Título: Comércio corre risco calculado
Autor: Márcia De Chiara
Fonte: O Estado de São Paulo, 15/08/2005, Economia & Negócios, p. B1,3

Riachuelo afrouxa critérios de concessão e calote sobe um ponto, mas alta nas vendas mais que compensa a perda

A mudança de patamar nos índices de inadimplência registrada neste ano reflete não apenas a cobiça dos bancos em disputar os financiamentos ao consumidor oferecendo mais crédito, mas também a agressividade das lojas para enfrentar concorrência. As Lojas Riachuelo, por exemplo, especializadas em artigos de vestuário, registraram aumento de um ponto porcentual, de 3,5% para 4,5%, nos financiamentos atrasados acima de 180 dias de dezembro para cá. "Estabelecemos como meta o aumento em um ponto da inadimplência. Estávamos sendo excessivamente rigorosos", diz o vice-presidente da empresa, Flávio Rocha. "Nós dissemos não para 50% dos clientes que nos procuraram em 2004."
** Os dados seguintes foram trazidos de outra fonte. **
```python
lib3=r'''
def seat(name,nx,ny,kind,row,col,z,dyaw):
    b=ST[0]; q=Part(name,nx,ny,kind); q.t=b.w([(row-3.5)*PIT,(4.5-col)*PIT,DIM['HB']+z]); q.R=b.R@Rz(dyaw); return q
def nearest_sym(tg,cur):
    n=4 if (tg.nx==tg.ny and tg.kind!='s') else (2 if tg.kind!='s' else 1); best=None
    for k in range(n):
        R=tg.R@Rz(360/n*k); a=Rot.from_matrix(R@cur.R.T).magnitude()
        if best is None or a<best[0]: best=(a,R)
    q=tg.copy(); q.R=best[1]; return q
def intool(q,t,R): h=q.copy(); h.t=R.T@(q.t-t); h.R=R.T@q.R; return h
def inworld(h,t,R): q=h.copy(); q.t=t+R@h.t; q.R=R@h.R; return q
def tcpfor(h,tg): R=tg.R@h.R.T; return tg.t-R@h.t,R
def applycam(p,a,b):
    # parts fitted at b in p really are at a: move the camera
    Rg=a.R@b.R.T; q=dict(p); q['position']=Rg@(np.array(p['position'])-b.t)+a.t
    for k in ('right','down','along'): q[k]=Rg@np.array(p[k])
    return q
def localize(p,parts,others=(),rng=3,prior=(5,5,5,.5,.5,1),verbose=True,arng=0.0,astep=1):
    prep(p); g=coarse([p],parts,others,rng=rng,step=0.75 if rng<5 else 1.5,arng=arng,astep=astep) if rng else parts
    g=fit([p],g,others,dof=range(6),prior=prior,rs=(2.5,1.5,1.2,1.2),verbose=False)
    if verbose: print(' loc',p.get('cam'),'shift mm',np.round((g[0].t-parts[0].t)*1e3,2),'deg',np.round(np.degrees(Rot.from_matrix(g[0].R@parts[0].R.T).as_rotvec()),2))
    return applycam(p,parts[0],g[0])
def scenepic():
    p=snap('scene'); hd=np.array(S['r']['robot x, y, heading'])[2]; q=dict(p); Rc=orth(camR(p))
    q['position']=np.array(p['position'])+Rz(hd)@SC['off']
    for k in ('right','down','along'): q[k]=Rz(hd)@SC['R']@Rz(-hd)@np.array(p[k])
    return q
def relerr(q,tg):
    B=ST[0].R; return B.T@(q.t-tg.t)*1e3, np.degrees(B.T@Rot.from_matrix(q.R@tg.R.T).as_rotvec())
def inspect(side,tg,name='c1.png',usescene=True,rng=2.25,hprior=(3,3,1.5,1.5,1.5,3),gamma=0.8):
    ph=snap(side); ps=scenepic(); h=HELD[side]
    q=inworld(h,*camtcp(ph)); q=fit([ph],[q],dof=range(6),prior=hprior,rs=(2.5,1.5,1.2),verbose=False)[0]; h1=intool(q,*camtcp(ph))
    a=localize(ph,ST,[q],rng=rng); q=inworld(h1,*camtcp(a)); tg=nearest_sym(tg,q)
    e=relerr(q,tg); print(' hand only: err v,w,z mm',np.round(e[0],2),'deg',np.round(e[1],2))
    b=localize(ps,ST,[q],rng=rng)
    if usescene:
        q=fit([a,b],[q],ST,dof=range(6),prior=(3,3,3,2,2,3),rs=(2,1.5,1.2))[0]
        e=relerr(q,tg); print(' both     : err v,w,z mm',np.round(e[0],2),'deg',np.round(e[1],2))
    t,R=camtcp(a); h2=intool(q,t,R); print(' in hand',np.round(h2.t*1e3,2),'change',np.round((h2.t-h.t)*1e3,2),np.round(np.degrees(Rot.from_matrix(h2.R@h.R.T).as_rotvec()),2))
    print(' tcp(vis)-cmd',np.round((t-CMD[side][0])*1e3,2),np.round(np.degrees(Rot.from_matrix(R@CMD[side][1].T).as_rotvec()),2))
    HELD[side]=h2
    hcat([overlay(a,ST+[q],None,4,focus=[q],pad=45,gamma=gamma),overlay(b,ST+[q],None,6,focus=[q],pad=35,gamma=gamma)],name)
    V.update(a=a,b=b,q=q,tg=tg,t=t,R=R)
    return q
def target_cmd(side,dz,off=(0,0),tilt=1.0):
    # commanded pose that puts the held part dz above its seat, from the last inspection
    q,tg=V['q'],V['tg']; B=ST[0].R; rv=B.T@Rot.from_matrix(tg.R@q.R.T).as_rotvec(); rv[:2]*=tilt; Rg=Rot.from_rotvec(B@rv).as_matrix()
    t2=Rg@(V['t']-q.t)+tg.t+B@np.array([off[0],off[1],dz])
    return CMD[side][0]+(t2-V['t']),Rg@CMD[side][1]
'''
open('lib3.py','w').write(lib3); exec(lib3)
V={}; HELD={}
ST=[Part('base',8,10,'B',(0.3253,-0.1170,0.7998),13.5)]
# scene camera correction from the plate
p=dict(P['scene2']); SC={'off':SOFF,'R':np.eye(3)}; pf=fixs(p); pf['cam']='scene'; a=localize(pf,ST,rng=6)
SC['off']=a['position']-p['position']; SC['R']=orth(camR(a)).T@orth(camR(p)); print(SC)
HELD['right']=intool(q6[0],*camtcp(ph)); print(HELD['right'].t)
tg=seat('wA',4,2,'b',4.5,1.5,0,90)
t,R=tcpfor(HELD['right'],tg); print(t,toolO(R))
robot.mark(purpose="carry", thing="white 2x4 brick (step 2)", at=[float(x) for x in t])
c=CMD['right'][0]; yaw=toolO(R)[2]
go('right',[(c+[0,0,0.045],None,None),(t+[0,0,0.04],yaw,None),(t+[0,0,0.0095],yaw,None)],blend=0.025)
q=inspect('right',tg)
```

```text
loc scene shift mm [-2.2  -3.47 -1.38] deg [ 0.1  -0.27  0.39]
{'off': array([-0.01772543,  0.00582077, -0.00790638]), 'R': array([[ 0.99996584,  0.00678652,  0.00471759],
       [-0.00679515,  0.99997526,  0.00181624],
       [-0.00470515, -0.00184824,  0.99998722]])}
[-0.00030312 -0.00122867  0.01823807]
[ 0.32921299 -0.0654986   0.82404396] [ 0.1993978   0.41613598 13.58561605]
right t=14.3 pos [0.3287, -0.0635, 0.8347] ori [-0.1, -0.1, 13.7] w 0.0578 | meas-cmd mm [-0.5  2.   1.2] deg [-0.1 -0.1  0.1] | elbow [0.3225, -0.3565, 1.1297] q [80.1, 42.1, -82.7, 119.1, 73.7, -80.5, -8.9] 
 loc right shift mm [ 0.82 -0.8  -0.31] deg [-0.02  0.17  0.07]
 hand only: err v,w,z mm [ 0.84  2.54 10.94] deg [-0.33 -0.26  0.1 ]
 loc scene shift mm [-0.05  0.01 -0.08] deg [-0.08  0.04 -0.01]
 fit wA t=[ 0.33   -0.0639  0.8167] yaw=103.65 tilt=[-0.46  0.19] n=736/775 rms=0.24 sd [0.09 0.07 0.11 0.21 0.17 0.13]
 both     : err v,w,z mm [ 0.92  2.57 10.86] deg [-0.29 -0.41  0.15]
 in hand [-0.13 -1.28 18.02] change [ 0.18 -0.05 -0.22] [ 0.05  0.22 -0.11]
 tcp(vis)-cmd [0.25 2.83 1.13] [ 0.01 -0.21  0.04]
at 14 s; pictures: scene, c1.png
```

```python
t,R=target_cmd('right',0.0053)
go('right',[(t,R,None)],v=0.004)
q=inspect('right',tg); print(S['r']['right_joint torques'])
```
A flexibilização nos critérios de aprovação do crédito mais que compensou, segundo o executivo. Ele conta que, só no primeiro trimestre, as vendas cresceram 40% em razão do afrouxamento do crédito. O plano de pagamento de 5 vezes sem juros responde por 70% das vendas da companhia , que deve faturar neste ano R$ 1,8 bilhão .

Rocha observa que anteriormente a rede não vendia a prazo para o cliente que não comprovasse residência fixa por mais de 180 dias. Apesar da alta do calote, a empresa não aumentou a taxa cobrada do consumidor para compensar a perda. "Mantivemos os juros", diz o vice-presidente.

Na avaliação de Érico Sodré Quirino Ferreira, presidente da Acrefi, entidade que reúne as financeiras, essa estratégia de ampliar a meta de inadimplência tem um risco calculado e, por isso, não preocupa. As companhias aumentam a fatia de mercado, crescem vendas e diluem o custo, que já considera uma inadimplência maior. "O grande problema é errar nas contas", pondera.

Já o supervisor geral das Lojas Cem, Valdemir Colleone, considera essa estratégia uma "loucura". "Volume tem limite e pode gerar prejuízo", diz o executivo. Desde março, as Lojas Cem registram inadimplência de 4,5% nos créditos a receber atrasados acima de 180 dias. "Não conseguimos baixar esse índice", diz Colleone. A média histórica de atraso na rede é de 3%.

Ao contrário da Riachuelo, a Cem está mais rigorosa na aprovação do crédito a clientes. "O que está se disseminando é o hábito de ser desonesto, com toda essa balbúrdia no País. Mas nas pequenas cidades esse movimento é menor, porque o cidadão ainda zela pelo nome e tem vergonha na cara."

Mesmo com risco calculado, um agravante para a inadimplência é se a economia for contaminada pela crise política e ocorrer uma desaceleração no ritmo de atividade, ressalta o vice-presidente da Anefac, Miguel Ribeiro de Oliveira.